I haven’t wanted to write about Alyssa’s phone call. But I managed to tape the whole thing (my phone is rigged to record since
I occasionally do phone sessions with clients), and this morning I transcribed the tape. It gave me stomach pains to hear
it again.

ALYSSA:
I need to speak to Roger’s wife. Are you his wife?

ME:
Speaking. Who’s this? (I knew exactly who it was. Her voice is high and soft, like one of my baby-sitters.)

ALYSSA:
This is Alyssa.

ME:
Who? (Playing dumb, heart racing.)

ALYSSA:
I’m Alyssa. Roger’s student. You know?
Alyssa
.

ME:
Okay. And … ?

ALYSSA:
Look. I just called … I mean, I called to let you know that this therapy thing isn’t going to work.

ME:
(Silent, waiting.)

ALYSSA:
Are you there? Did you hear me?

ME:
I’m sorry, but I don’t know what you’re talking about.

ALYSSA:
Give me a break. You know Roger and I are together.

ME:
What, exactly, do you want from me?

ALYSSA:
I want you to give up. He’s done with you. So just let him go and get on with his life. (She sounded petulant, like a little
girl. Part of me wanted to send her to her room for a nice long time-out.)

ME:
Give what up?

ALYSSA:
Huh?

ME: YOU
said you want me to give it up.
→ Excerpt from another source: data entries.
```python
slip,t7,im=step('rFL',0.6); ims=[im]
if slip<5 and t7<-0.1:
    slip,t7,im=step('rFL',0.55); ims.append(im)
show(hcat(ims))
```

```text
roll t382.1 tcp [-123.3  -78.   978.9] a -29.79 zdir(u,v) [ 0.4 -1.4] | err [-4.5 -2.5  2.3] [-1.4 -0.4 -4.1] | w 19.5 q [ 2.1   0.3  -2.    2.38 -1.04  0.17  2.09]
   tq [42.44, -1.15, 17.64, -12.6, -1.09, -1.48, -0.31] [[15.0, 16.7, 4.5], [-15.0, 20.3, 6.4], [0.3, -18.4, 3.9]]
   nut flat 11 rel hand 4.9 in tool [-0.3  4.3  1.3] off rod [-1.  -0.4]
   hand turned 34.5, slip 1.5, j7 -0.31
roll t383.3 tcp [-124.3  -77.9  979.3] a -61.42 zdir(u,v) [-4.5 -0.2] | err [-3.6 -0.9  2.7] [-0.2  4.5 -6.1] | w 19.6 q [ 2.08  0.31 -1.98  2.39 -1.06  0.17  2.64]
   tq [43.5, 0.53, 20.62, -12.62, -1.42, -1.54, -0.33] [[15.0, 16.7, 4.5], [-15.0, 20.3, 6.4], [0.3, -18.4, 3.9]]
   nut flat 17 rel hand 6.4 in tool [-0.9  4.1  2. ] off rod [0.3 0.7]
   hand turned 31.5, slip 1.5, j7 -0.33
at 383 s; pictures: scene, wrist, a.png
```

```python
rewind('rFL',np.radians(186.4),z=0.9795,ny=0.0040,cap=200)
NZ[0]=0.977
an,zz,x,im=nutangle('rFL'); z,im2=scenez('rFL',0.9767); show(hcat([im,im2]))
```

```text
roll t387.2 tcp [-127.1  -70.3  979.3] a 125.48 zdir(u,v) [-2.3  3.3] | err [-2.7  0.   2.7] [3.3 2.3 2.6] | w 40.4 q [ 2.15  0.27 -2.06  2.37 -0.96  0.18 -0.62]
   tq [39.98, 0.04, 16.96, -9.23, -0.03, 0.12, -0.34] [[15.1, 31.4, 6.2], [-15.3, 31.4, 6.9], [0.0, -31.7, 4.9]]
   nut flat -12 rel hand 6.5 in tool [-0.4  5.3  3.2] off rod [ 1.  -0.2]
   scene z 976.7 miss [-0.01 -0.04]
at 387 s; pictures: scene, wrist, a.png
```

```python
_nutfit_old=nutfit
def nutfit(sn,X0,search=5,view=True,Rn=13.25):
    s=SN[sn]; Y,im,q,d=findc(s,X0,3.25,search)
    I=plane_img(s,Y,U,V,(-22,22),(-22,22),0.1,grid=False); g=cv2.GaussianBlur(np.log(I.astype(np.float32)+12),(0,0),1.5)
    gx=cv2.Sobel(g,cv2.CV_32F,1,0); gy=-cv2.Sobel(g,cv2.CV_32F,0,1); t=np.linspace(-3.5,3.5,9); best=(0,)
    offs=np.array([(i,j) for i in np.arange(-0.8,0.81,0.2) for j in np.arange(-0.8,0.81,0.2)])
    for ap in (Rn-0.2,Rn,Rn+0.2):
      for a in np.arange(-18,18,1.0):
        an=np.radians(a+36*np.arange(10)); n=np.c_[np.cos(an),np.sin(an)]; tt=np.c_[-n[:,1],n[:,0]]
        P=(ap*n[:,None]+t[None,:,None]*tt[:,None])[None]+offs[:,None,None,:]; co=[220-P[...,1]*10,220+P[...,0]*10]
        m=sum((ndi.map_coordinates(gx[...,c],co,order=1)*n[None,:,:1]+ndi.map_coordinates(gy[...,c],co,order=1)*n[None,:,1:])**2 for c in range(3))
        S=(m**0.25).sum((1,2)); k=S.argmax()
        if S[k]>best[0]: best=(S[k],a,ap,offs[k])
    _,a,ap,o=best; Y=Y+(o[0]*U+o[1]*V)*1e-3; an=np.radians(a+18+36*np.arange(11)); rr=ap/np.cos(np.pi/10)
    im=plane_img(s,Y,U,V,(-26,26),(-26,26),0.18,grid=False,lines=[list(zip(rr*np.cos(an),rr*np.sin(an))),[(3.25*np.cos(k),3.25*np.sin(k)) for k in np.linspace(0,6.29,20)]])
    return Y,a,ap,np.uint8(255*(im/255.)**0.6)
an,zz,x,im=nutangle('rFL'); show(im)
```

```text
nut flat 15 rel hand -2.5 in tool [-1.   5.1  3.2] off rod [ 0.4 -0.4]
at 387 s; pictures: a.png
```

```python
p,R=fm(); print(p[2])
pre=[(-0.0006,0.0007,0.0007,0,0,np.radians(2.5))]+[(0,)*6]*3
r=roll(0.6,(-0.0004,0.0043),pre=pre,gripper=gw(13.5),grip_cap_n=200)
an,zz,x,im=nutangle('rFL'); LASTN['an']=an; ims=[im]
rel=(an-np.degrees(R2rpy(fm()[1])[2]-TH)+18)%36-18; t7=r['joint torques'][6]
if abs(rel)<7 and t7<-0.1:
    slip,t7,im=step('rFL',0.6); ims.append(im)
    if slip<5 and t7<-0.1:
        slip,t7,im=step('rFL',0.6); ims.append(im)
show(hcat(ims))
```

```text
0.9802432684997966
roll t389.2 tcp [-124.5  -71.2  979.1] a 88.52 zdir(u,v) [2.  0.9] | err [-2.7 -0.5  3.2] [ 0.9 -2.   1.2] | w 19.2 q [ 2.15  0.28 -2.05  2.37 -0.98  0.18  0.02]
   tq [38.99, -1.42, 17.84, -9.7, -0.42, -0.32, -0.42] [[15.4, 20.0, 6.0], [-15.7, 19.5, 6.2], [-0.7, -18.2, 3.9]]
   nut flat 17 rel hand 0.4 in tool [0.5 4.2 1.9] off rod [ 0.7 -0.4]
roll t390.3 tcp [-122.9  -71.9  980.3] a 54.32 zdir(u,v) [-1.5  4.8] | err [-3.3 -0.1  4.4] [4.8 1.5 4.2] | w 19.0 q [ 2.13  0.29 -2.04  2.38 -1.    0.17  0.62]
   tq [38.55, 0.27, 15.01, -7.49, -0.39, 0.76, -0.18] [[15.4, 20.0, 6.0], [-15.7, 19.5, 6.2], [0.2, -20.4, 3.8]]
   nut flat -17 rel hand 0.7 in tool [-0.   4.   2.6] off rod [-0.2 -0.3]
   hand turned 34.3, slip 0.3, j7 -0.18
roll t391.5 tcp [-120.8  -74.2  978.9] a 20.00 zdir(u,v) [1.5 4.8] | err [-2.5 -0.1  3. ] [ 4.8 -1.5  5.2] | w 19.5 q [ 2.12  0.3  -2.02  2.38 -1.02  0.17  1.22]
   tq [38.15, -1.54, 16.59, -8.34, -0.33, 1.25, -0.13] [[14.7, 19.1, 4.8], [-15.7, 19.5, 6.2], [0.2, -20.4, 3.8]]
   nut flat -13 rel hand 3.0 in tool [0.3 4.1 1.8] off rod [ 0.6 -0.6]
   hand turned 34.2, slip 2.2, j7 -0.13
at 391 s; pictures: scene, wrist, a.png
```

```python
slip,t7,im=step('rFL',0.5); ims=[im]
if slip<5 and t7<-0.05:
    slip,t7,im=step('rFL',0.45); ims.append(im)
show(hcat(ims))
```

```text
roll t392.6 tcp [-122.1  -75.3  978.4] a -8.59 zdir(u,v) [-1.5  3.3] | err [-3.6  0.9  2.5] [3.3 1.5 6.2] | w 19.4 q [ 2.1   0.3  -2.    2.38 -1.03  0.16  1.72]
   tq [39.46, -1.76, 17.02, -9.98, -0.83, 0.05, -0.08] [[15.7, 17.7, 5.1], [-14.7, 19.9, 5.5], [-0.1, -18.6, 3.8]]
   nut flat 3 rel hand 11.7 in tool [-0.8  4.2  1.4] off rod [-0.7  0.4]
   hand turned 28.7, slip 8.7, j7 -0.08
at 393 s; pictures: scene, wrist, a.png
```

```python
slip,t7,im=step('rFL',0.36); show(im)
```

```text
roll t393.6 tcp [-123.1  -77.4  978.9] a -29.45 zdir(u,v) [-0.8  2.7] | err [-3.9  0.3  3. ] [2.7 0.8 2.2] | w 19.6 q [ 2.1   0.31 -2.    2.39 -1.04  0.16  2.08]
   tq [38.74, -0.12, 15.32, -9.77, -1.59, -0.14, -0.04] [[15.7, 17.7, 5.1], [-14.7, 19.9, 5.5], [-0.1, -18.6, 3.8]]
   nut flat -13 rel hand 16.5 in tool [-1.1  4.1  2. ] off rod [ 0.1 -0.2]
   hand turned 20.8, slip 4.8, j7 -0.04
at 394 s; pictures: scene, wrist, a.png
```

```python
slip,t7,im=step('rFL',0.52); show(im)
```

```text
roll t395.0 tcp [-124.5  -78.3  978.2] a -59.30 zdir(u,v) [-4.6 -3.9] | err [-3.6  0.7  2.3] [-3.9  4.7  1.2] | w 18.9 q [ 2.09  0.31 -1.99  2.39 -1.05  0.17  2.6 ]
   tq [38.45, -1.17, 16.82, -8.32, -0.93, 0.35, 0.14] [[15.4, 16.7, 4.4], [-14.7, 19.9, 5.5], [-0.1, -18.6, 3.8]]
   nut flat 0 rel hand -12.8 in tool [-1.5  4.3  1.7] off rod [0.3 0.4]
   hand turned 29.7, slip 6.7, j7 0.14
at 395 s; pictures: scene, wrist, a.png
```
What do you mean?

ALYSSA:
Don’t play games with me. You know what I mean. Roger told me how you dragged him to see that loony lady, that counselor.
What a joke. Roger loves me. And I love him. So just give it up. (Now it hit me. Roger must have broken up with her. She’s
panicking.)

ME:
(Determined to sound detached.) Okay. Anything else you’d like to say before I hang up the phone?

ALYSSA:
Yeah. He told me you’re as stiff as a board in bed. You just lie there, like you’re dead.

ME:
(Silence. I felt like crying.)

ALYSSA:
And he said I’m the best lover he’s ever had. You don’t know what you’re missing. He’s a total hotty. (Pause.) It’s a shame
you couldn’t appreciate that. When you still had him, I mean.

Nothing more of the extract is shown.